Sólo faltaba la parte más difícil, un donante voluntario. La recompensa ofrecida, estimada en una suma millonaria, trajo como consecuencia la aparición, en sitios apartados, de cadáveres a quienes les amputaron ambas manos.
La familia y las autoridades tuvieron que echar atrás la oferta porque no especificaron si la derecha o izquierda, y sus asesores encontraron la solución final cuando lograron que el director de la morgue local donara la mano derecha de un hombre, de quien no dieron identificación ni mínimos detalles sobre el cómo cuándo y dónde lo mataron.
La cirugía fue un éxito. El prohombre volvió a su curul y a las andanzas hasta el día en que lo sorprendieron por enésima vez defraudando al erario, y sus acólitos tuvieron que pagar a los medios para acallar aquel escándalo.
Vinieron las consultas, la preparación de informes, los rápidos estudios y las sabias decisiones de los encargados de contratar pintores para limpiar su imagen en las vallas instaladas en valles, calles y caminos.
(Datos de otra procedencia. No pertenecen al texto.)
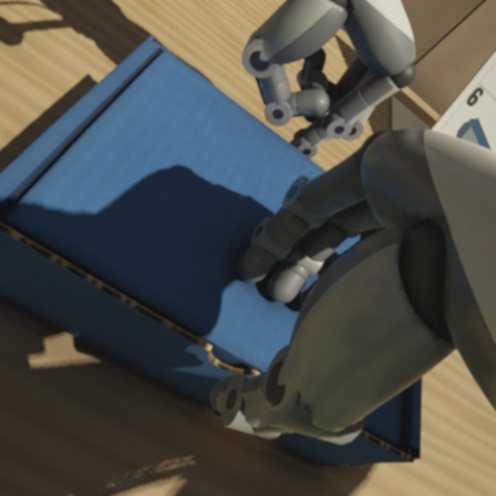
Nada se dejó al azar, decían y, cuando contaron y celebraron en avances noticiosos y repetitivos su salida salomónica, apagué el televisor porque, además:
Difundían al público televidente la especie de que los malos manejos no se debían al político de reconocida carrera impoluta, sino a la mano trasplantada que, “hechas las exhaustivas investigaciones de rigor y en honor a la verdad, perteneció a un ladrón muerto en extraño ajuste de cuentas”.